Author: Beth Pryor
Summary: Breaking up is hard to do, even when you're Don Eppes.
Disclaimer: Numb3rs is owned by the folks who have created it and put it on the air. I also don't own Cheap Seats, but if you've never seen it, you should definitely check it out. Hilarious!
She'd been gone for hours. The replay of the game had long since ended. Of course, the Bruins had lost. Another goalie left the game with an injury, too. It had just been that kind of day. The only time he'd left the room was to bring a twelve pack in from the kitchen. He hadn't thought a six-pack would be enough. It wasn't. That's one thing he'd been right about today. Now, well past 2 am, he was working on number 8. Only four more were left. He'd already seen Sportscenter an hour earlier, so he reached for the remote beside him and switched the station. He stopped on Cheap Seats where Ron and Jason were reliving the 1996 National Spelling Bee in all its glory. The kid approaching the mic, a 12-year-old from Tacoma according to the graphic, with bright orange hair sticking out in every direction, a first smattering of acne across his pale cheeks, unfortunately thick glasses and khaki pants about two inches too short, grabbed his interest for some reason. So he stopped. The kid was obviously anxious; the cardboard placard around his neck proclaiming him number 62 bounced up and down on his bony chest every time he sucked in or blew out a breath. Don half expected him to pull out an inhaler at any moment. Instead, when he reached the mic, he stood stoically in the center of the stage as the moderator gave him his word.
"Could I have a definition please," the kid asked, revealing a mouthful of shiny metal.
"The ability to perceive the form of an object by using the sense of touch," offered the moderator.
The kid asked for a sentence, language of origin and a few other questions before he began spelling.
"Stereognosis. S-T-E-R-E-O-G-N-O-S-I-S. Stereognosis."
Ron and Jason made the expected comments about the kid's impending difficulty in high school as Don grabbed the remote again. He flipped off the set and stood, reaching for the table on which to set the half-drunk bottle. He quickly found himself weaving back and forth, wavering on the line between drunk and really drunk. He grabbed the edge of the table, his fingers scraping across a cool metal object and knocking it to the floor. He bent down, keeping his hand on the table for support as he groped the floor in the dark in an attempt to locate the item he had displaced.
After a second, his index finger brushed against it.

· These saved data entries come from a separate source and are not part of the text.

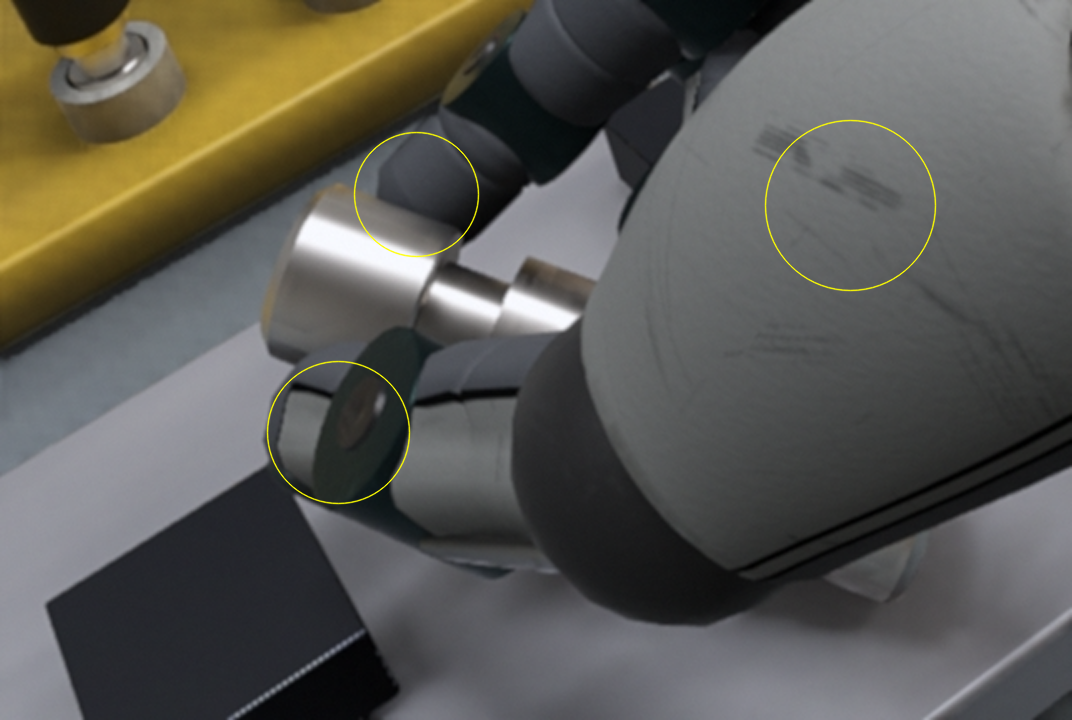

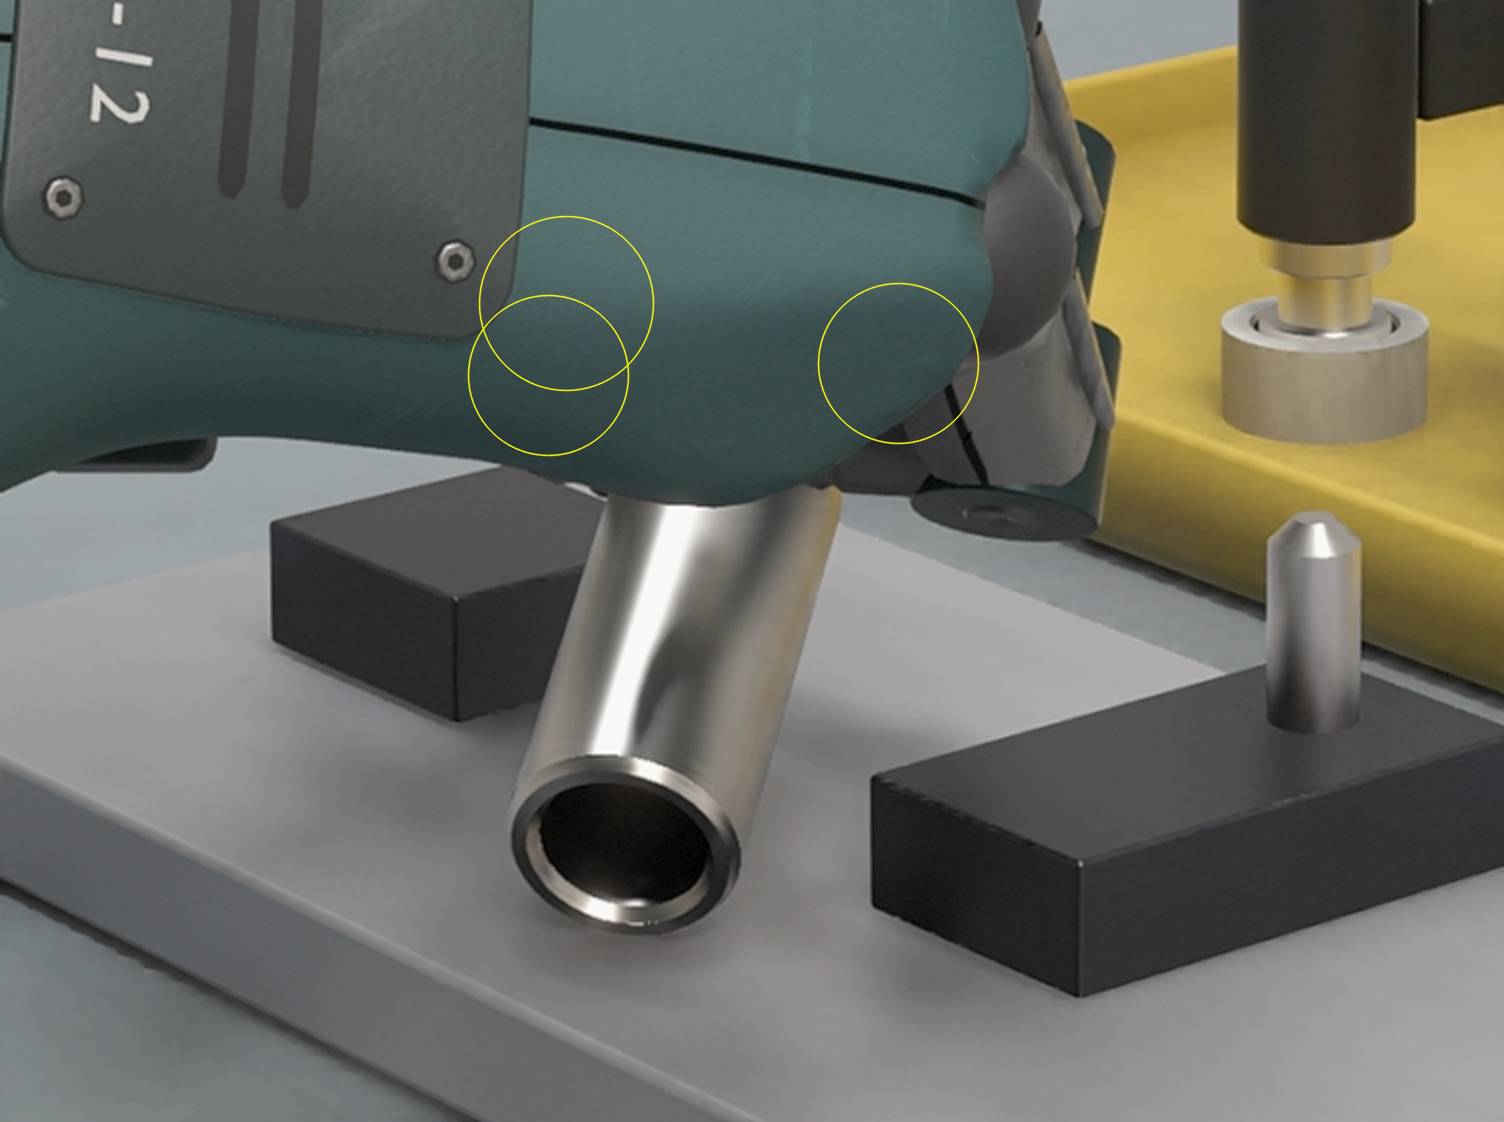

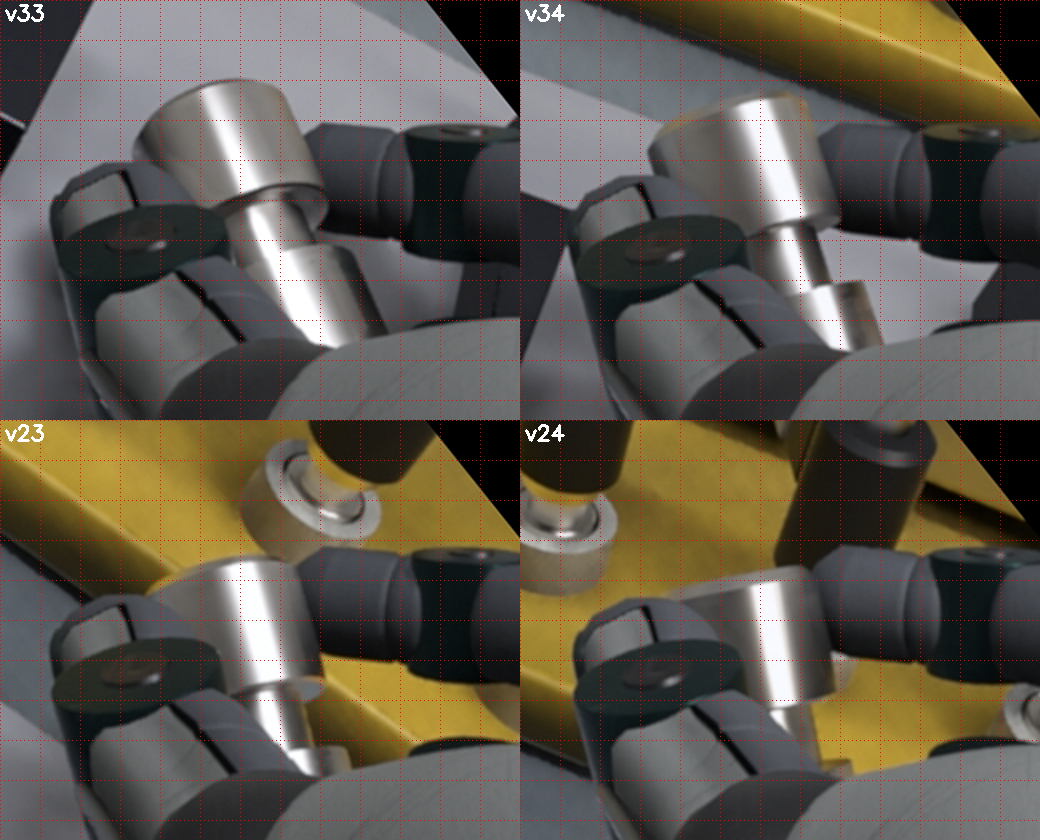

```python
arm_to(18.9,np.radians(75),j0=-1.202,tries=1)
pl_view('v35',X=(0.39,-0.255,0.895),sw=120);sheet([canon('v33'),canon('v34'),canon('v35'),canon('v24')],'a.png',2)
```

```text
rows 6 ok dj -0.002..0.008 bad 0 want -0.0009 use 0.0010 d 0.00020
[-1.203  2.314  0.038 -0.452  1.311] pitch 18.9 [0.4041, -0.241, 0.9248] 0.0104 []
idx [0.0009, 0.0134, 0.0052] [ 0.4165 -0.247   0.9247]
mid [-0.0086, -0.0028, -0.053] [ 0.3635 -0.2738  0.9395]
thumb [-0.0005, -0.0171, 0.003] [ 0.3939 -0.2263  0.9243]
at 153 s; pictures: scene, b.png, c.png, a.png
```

Dropping onto the floor between the bed and the table and drinking in the inky blackness of the room as his eyes slowly adjusted to the lack of light, Don turned the object over in his fingers to identify it. It was the key. Her key.
Although his sense of touch had allowed him to recognize the item's form, it couldn't explain what the object actually meant. But Don was a pro at this. By now, he knew exactly what it meant.